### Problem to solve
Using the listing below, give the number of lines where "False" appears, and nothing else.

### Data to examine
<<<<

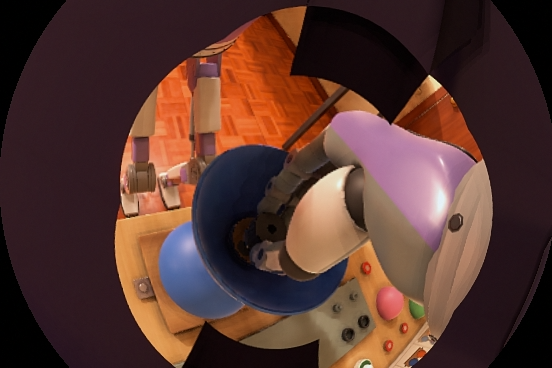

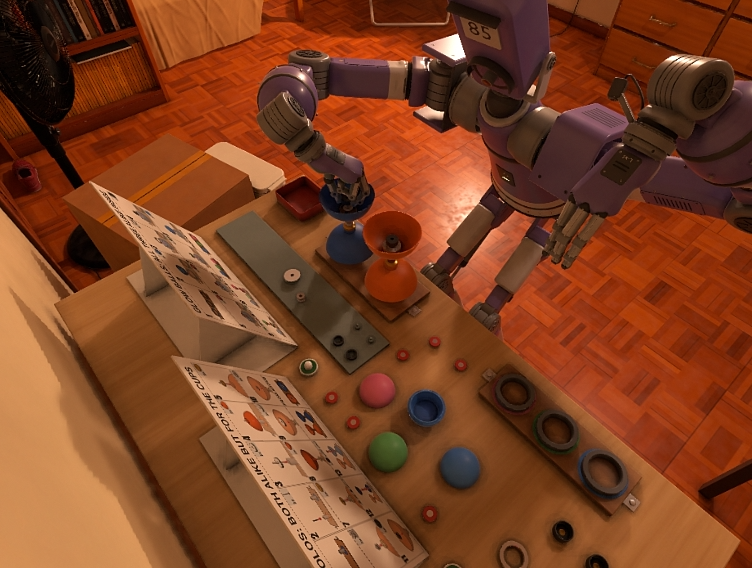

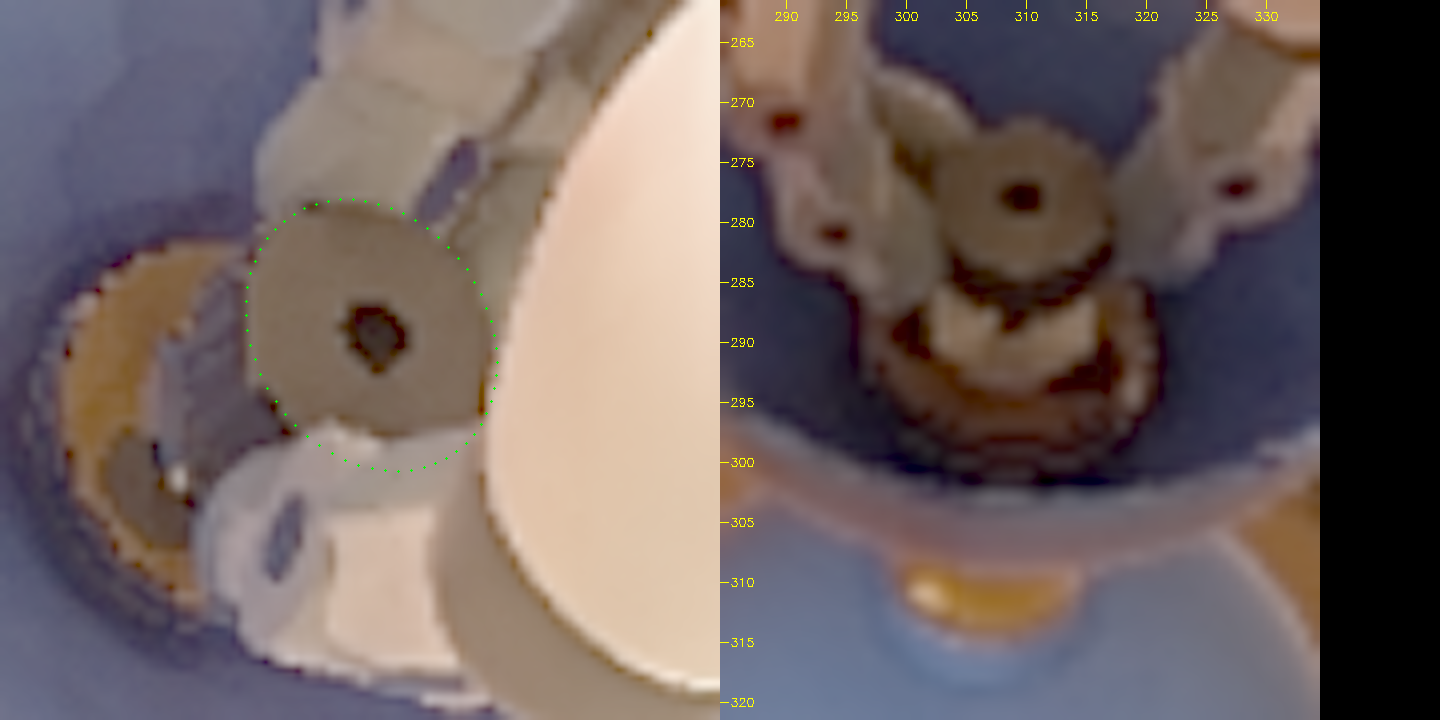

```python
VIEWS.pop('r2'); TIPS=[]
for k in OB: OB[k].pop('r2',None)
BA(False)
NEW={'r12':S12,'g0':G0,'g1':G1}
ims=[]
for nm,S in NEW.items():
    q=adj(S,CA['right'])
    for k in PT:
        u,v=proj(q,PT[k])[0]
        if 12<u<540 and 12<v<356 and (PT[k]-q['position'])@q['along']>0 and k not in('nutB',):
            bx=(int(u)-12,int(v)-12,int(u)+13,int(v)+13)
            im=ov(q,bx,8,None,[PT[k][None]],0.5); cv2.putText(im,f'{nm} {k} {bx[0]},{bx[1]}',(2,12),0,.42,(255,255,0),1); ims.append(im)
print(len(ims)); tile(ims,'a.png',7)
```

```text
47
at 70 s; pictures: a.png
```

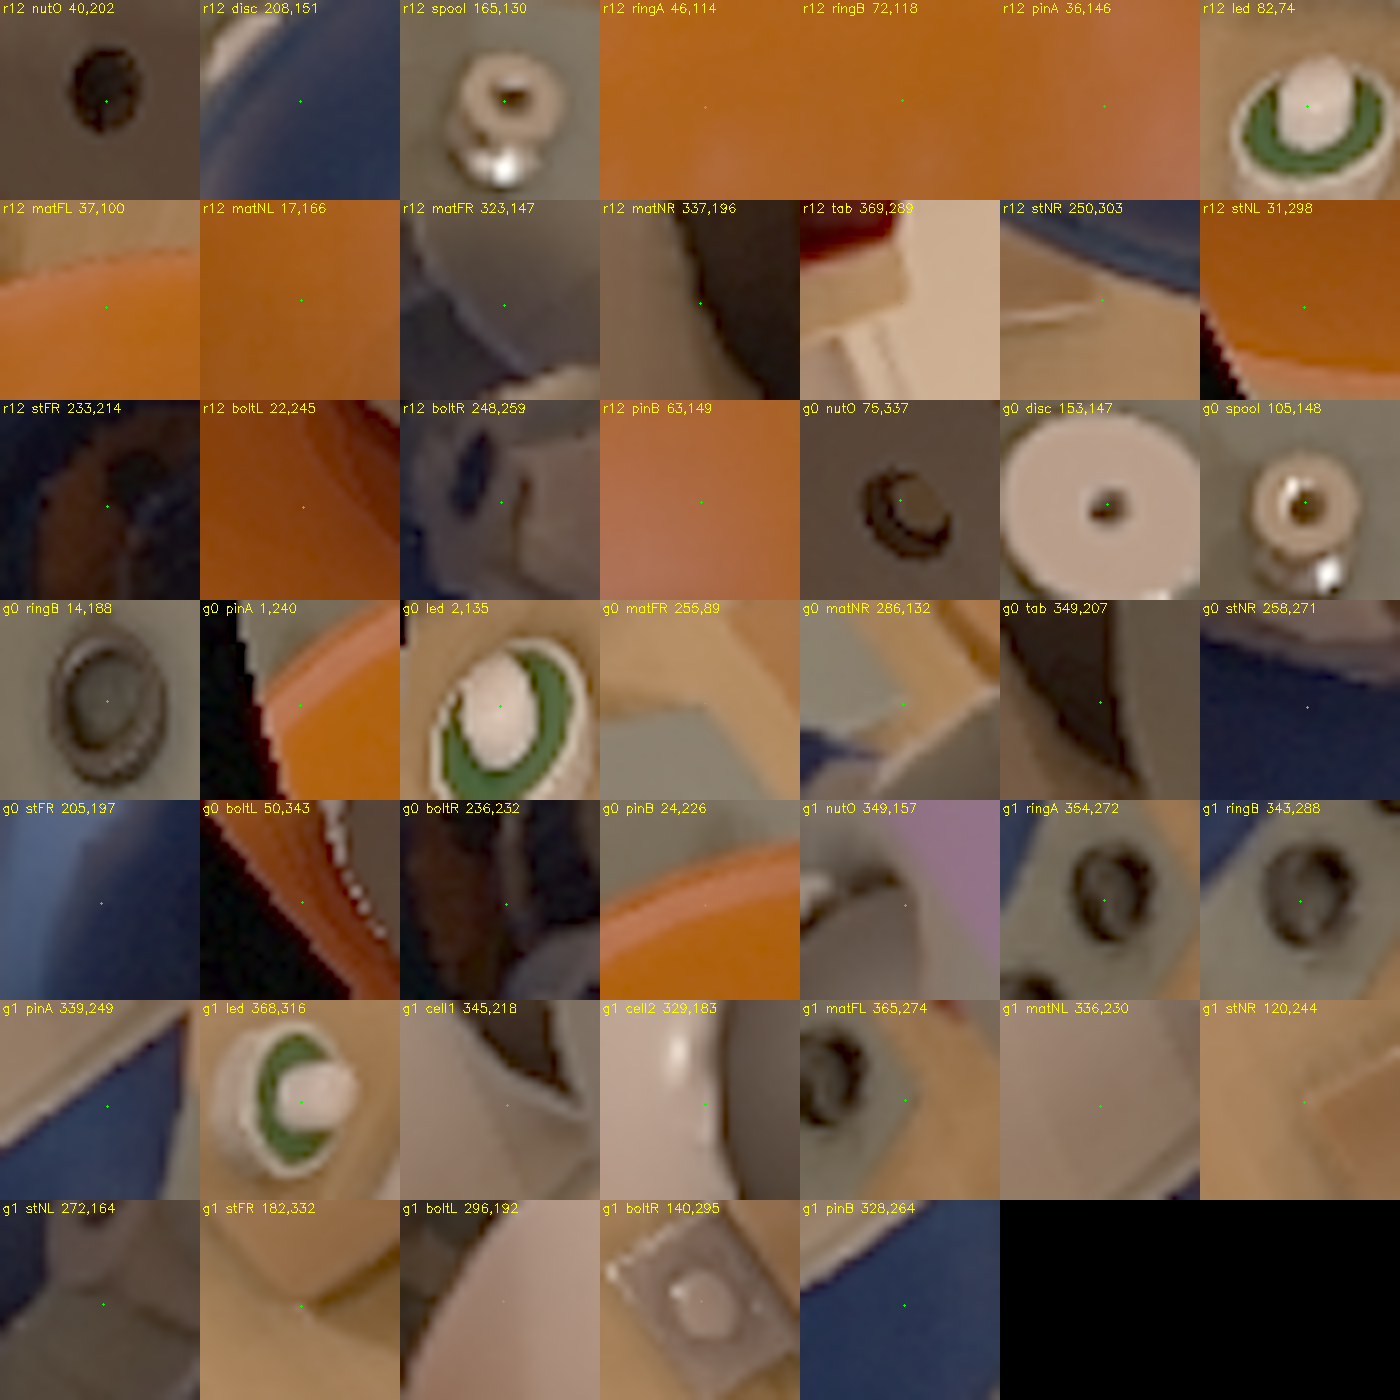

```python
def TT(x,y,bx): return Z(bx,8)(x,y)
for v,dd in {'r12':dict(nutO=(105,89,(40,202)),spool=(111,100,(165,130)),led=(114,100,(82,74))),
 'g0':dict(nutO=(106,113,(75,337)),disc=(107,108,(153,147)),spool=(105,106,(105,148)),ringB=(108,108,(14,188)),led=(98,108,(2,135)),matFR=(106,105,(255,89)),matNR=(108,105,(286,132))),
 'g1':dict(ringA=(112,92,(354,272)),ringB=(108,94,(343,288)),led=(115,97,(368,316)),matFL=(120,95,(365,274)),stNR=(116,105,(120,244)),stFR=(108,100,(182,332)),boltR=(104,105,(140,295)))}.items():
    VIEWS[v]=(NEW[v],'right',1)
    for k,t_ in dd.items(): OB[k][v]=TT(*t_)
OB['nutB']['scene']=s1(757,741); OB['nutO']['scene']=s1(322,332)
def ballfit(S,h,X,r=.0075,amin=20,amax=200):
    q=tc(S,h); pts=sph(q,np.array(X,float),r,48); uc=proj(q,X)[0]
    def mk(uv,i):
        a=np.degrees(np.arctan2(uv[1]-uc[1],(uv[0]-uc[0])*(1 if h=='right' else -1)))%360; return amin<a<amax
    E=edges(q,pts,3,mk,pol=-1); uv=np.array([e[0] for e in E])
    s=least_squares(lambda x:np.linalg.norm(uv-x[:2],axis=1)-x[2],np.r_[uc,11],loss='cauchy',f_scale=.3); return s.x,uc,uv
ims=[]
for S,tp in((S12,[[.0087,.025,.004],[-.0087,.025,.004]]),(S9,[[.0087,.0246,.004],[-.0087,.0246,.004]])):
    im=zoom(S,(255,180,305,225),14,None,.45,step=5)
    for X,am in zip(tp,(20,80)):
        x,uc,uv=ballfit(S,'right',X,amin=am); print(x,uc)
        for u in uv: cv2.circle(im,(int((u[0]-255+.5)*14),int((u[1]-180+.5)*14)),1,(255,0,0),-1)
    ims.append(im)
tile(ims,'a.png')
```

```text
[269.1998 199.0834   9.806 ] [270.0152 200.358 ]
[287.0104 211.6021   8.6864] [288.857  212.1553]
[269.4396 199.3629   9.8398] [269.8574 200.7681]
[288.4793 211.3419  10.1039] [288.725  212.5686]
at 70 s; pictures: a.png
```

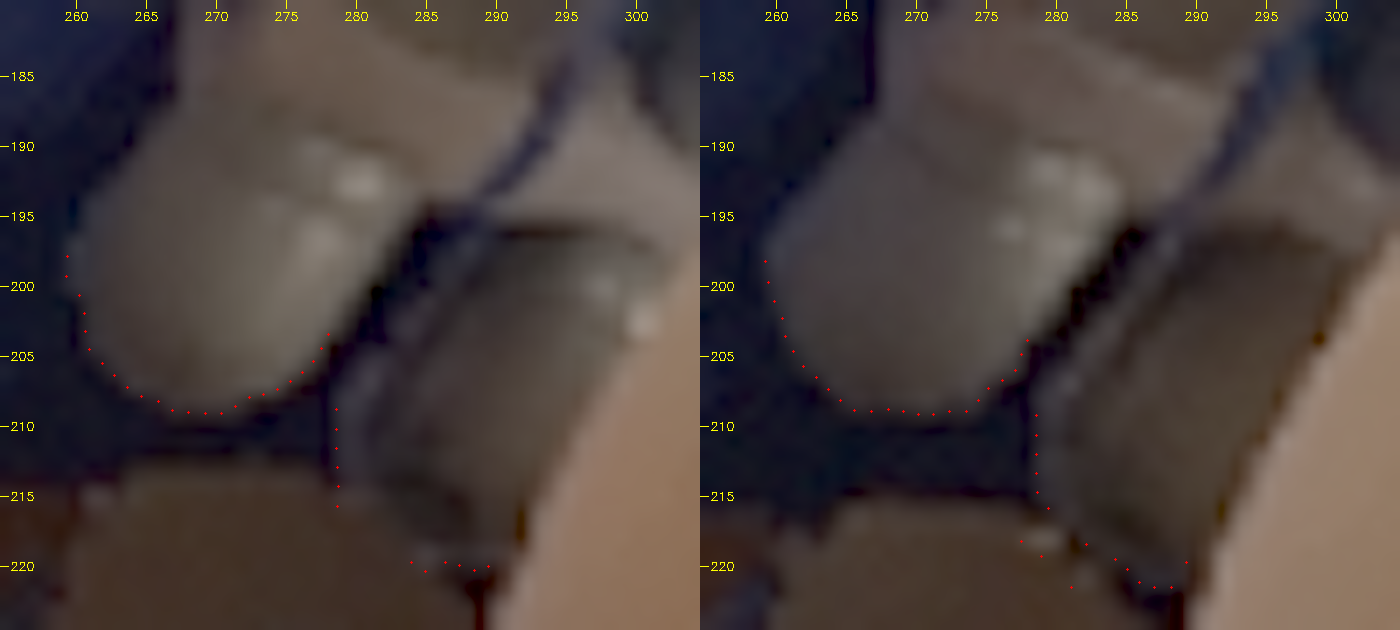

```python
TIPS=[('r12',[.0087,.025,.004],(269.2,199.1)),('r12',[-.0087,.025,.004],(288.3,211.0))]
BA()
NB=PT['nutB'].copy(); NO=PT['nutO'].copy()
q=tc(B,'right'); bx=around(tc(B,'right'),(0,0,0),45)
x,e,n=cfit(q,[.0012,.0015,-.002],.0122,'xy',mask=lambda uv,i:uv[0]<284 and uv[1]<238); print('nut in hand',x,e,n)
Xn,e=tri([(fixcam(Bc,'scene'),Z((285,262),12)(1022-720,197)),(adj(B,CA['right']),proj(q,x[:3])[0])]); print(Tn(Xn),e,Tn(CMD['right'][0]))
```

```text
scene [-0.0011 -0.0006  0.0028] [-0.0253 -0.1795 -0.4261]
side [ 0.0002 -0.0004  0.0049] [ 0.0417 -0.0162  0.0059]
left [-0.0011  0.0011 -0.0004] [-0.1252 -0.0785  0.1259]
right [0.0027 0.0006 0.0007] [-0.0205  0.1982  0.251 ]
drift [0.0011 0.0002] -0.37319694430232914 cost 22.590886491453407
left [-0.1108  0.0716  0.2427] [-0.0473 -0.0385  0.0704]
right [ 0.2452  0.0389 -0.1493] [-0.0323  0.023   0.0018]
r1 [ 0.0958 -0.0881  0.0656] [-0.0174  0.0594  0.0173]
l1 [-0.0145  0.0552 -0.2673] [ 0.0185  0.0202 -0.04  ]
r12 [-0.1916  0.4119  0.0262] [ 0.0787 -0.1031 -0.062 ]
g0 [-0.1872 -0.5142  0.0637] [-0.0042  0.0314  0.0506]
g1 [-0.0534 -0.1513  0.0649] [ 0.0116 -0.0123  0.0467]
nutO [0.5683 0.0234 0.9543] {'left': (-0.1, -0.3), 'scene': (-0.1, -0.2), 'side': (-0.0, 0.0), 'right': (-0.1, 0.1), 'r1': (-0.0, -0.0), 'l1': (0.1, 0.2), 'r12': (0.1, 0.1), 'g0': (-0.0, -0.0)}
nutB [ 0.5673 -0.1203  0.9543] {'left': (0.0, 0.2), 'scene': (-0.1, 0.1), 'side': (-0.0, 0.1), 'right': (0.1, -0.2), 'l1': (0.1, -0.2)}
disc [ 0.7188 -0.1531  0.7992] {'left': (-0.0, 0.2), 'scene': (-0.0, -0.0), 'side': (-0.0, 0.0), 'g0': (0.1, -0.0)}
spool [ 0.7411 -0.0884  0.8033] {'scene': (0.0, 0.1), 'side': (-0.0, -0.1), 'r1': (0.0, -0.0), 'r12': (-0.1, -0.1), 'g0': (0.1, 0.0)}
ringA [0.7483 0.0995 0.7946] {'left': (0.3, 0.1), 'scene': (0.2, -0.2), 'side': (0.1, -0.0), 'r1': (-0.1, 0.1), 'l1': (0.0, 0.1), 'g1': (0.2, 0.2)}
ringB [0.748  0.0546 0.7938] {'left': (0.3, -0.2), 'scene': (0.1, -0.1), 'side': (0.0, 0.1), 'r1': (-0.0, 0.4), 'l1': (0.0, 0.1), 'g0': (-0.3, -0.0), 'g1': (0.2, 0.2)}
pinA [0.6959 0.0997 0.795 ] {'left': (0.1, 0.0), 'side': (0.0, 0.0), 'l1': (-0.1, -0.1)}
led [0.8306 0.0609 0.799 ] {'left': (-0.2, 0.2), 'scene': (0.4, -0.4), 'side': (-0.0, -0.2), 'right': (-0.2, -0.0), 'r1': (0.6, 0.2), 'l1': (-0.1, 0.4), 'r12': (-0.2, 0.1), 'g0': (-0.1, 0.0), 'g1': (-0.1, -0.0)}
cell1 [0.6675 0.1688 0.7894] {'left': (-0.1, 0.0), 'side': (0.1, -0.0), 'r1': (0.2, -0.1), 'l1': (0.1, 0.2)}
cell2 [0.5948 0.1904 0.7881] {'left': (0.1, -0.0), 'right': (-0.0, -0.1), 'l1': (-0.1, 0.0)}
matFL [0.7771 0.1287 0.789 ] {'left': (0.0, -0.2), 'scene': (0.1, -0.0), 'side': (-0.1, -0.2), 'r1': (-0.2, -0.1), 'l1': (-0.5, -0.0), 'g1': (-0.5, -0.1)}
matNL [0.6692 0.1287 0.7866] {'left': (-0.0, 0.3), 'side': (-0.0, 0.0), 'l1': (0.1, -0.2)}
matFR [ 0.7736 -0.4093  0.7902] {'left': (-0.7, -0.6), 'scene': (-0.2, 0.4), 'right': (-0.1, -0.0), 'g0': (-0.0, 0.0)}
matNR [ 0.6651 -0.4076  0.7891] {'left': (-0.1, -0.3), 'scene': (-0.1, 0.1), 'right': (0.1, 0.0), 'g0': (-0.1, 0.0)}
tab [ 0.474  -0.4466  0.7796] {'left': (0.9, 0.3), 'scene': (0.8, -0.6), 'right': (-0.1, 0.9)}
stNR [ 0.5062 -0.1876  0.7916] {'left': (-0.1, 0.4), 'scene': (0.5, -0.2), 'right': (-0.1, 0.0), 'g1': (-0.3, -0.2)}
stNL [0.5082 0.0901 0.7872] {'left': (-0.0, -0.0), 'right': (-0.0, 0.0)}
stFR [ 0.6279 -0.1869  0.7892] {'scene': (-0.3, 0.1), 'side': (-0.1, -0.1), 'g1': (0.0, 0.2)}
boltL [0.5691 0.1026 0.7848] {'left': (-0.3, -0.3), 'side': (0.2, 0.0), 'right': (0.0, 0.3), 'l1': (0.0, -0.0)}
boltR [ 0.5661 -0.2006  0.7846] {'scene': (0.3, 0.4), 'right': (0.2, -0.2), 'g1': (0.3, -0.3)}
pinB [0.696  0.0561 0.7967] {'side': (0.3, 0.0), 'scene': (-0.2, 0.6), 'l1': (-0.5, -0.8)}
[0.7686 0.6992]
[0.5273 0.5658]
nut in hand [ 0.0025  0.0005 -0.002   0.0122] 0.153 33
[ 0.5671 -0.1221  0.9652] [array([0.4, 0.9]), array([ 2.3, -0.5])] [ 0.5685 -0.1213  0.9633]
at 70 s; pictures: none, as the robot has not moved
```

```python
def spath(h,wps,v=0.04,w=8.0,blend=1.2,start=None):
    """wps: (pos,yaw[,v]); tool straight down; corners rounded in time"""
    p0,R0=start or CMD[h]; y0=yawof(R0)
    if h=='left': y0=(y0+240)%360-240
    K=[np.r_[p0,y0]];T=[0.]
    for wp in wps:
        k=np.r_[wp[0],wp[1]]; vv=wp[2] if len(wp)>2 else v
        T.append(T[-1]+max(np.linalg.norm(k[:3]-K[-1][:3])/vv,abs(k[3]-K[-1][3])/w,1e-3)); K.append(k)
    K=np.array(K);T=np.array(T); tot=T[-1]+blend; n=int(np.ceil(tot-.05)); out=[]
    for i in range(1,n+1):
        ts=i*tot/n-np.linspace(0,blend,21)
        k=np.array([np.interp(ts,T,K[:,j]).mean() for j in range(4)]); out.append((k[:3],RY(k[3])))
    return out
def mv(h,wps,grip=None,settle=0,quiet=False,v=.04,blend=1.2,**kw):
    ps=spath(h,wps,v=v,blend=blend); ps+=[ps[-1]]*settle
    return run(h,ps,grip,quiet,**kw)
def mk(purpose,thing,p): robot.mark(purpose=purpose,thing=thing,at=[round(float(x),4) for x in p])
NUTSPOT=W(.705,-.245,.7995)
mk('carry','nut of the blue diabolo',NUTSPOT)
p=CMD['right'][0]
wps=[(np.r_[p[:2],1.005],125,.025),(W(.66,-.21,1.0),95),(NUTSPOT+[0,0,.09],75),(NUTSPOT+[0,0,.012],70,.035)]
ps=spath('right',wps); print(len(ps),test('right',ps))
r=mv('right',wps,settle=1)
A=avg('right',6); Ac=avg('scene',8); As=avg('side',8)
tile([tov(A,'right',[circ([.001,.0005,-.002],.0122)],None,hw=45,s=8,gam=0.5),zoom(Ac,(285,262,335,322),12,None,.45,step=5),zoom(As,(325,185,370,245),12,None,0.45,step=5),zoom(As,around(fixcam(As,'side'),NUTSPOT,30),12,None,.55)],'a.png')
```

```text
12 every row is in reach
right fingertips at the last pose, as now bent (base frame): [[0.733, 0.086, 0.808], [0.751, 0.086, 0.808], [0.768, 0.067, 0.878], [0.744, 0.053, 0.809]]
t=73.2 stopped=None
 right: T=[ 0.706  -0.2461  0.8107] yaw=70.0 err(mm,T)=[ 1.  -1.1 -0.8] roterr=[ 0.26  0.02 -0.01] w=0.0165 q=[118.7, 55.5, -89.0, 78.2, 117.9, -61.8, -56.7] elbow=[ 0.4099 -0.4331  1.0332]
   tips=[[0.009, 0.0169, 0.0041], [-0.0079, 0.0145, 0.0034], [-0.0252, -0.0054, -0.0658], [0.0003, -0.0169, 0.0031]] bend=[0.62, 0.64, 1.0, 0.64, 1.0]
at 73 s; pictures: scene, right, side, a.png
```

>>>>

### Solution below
2